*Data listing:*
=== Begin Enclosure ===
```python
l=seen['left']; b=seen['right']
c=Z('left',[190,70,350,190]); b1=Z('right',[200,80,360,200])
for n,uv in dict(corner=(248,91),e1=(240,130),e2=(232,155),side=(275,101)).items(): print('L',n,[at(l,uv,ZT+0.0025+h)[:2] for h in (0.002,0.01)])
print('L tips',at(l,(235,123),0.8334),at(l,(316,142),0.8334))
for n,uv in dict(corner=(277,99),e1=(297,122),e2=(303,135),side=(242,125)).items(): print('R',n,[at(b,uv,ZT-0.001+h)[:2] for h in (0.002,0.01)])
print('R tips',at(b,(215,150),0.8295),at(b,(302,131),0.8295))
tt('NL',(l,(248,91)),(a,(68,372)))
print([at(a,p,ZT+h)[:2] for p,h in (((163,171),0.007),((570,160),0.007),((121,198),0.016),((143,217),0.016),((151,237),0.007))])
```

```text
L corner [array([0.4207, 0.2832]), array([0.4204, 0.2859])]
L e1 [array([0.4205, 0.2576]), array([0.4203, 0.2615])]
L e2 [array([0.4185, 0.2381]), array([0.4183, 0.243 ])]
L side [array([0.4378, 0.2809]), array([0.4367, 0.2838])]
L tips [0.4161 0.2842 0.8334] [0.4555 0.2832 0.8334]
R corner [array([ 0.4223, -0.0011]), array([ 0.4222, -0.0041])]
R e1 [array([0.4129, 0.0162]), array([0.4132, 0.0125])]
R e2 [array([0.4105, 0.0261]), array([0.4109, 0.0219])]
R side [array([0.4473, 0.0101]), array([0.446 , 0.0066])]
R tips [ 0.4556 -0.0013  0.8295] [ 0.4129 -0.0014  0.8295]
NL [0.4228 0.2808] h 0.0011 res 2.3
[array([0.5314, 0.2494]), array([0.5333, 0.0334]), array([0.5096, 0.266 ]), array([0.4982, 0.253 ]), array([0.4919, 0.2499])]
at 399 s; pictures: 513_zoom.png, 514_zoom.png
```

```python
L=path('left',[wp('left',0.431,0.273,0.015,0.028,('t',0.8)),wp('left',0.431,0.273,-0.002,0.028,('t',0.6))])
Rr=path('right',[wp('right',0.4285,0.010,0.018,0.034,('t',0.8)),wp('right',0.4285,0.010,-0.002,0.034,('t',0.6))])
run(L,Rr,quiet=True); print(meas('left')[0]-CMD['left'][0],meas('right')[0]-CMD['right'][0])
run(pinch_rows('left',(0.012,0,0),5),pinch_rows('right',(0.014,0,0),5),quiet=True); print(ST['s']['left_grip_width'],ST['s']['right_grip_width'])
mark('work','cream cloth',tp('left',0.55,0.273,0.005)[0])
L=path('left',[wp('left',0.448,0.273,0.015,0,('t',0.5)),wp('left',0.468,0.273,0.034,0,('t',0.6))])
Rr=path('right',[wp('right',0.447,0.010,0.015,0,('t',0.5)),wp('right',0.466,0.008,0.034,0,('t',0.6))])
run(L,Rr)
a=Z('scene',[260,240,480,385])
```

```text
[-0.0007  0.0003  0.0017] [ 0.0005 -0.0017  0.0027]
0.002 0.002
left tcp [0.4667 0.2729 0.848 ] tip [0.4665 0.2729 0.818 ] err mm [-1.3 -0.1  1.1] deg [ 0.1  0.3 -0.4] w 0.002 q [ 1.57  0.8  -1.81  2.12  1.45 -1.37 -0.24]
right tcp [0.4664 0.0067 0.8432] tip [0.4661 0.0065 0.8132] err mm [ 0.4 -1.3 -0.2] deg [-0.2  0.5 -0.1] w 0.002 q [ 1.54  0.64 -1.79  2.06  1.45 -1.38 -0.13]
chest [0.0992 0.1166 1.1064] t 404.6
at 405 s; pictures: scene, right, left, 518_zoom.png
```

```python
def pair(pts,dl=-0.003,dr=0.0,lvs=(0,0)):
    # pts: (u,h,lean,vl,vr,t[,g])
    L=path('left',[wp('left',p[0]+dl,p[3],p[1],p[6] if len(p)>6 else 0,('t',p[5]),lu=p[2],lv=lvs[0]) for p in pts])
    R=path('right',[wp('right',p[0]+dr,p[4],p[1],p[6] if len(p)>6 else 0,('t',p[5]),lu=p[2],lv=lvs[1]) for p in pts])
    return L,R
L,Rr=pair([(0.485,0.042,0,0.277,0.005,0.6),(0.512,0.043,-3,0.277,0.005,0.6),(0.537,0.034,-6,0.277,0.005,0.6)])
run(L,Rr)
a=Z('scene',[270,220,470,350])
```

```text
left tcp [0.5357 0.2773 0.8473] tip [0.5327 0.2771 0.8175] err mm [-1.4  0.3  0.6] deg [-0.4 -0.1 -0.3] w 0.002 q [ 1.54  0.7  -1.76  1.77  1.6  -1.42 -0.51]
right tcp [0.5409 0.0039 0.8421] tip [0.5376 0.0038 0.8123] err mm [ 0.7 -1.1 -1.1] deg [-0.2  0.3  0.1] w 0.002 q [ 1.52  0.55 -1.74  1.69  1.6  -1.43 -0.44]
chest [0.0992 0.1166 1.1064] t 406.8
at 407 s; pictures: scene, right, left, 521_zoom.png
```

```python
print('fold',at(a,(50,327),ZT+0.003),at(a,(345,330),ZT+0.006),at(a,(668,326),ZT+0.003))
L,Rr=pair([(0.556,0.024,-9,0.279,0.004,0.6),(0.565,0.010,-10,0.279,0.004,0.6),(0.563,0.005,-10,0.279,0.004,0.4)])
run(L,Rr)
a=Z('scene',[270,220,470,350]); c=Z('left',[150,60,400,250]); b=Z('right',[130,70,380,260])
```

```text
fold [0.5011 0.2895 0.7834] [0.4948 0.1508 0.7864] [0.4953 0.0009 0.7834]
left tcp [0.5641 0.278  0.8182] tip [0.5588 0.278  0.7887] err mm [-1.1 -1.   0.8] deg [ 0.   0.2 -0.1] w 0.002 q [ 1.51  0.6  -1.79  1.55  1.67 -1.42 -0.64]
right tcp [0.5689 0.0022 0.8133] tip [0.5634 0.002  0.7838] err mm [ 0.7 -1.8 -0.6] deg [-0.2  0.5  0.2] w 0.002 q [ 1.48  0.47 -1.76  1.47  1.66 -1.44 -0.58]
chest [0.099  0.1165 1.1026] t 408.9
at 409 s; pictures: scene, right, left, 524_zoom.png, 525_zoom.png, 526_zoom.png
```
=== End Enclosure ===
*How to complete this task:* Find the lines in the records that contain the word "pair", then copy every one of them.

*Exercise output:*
def pair(pts,dl=-0.003,dr=0.0,lvs=(0,0)):
L,Rr=pair([(0.485,0.042,0,0.277,0.005,0.6),(0.512,0.043,-3,0.277,0.005,0.6),(0.537,0.034,-6,0.277,0.005,0.6)])
L,Rr=pair([(0.556,0.024,-9,0.279,0.004,0.6),(0.565,0.010,-10,0.279,0.004,0.6),(0.563,0.005,-10,0.279,0.004,0.4)])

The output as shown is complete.